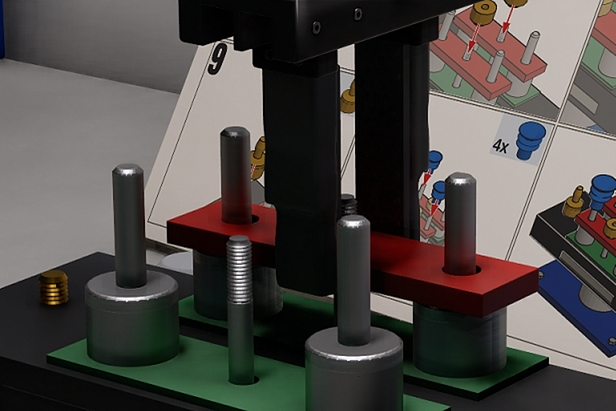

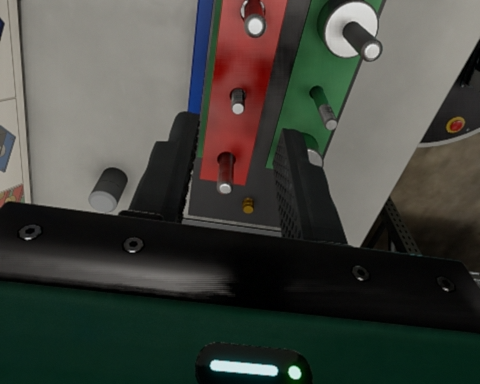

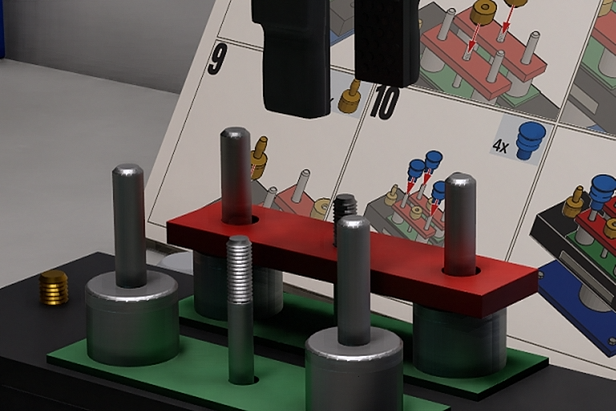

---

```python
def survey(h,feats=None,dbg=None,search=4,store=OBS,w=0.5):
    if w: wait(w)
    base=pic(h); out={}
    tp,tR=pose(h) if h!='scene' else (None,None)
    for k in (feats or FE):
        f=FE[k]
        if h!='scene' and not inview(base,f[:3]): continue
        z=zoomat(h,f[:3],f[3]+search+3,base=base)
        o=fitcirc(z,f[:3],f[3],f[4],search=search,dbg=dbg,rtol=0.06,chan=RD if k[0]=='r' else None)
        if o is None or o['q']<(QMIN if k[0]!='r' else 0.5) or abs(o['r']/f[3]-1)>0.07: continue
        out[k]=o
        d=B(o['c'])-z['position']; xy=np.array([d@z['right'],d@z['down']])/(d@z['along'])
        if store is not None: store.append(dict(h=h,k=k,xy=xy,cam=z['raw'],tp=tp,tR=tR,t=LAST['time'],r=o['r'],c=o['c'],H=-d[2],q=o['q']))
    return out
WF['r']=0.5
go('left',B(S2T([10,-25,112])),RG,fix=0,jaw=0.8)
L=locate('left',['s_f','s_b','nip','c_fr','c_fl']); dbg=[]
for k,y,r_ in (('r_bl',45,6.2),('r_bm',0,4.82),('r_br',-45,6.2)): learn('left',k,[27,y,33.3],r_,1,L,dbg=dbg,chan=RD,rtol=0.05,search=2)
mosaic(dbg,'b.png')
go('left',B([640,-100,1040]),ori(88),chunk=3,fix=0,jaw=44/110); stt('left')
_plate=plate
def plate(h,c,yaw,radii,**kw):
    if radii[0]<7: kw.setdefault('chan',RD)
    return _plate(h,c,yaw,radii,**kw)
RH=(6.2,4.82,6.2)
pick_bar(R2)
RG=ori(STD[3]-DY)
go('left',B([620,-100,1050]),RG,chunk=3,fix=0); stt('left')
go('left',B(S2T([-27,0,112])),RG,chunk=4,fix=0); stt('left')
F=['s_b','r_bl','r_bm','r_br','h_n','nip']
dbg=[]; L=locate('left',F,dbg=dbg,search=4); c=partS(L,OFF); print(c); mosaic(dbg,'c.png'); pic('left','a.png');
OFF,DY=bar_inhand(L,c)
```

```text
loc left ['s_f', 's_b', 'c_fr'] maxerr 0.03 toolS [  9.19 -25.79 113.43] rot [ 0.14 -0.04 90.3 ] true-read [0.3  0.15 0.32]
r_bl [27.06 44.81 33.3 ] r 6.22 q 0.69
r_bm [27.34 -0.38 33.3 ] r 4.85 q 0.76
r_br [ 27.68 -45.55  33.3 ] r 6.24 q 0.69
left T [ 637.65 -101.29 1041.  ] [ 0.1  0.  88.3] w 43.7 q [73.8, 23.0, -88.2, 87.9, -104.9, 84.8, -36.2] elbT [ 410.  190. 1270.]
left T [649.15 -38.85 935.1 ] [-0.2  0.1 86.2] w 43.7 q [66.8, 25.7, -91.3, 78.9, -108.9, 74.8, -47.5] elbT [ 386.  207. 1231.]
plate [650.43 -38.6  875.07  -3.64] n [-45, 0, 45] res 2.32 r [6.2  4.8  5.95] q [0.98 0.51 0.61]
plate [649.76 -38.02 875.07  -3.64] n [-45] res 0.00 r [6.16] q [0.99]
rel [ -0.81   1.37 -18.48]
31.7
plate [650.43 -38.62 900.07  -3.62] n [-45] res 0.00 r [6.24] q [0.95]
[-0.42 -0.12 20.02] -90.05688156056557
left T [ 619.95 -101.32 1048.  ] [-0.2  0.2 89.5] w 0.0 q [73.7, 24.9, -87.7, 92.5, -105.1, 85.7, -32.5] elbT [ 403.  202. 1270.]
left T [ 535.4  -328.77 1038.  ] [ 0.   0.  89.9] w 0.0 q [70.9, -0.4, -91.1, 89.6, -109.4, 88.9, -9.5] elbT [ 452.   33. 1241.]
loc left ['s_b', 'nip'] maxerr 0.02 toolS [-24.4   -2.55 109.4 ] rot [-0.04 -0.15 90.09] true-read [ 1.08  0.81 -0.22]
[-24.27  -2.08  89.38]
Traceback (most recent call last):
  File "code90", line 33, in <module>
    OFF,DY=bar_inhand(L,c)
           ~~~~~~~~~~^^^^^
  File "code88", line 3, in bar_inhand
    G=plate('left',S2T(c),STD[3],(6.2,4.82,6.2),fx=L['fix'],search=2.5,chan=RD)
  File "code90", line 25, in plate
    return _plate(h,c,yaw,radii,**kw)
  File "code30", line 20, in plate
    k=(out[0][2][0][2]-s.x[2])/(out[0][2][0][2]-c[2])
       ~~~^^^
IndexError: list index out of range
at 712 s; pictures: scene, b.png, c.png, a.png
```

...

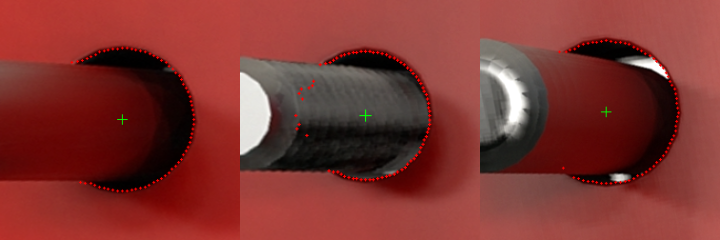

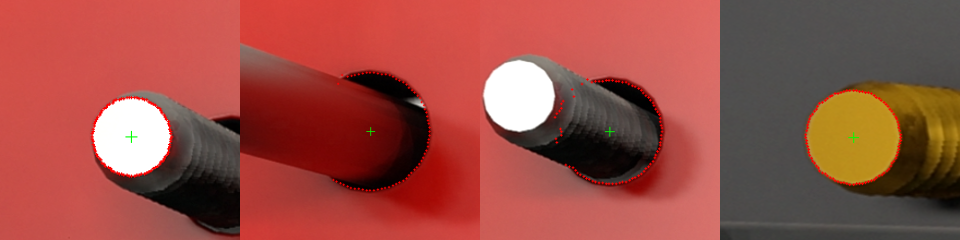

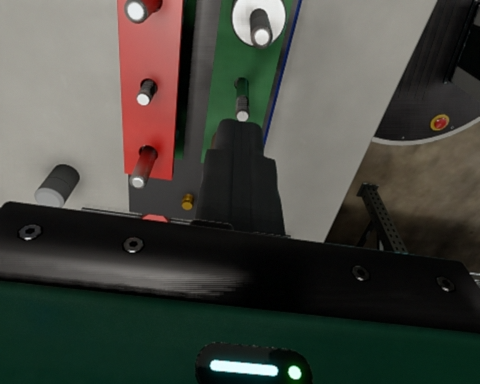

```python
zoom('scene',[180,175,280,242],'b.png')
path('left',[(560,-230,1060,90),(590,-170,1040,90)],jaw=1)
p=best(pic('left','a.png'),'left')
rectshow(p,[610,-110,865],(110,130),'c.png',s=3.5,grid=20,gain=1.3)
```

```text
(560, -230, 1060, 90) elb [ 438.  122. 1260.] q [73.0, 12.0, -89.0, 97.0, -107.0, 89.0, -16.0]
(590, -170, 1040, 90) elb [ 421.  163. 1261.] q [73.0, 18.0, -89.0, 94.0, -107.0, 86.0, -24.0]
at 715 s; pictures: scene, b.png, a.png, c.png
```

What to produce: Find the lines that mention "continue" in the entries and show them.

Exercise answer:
        if h!='scene' and not inview(base,f[:3]): continue
        if o is None or o['q']<(QMIN if k[0]!='r' else 0.5) or abs(o['r']/f[3]-1)>0.07: continue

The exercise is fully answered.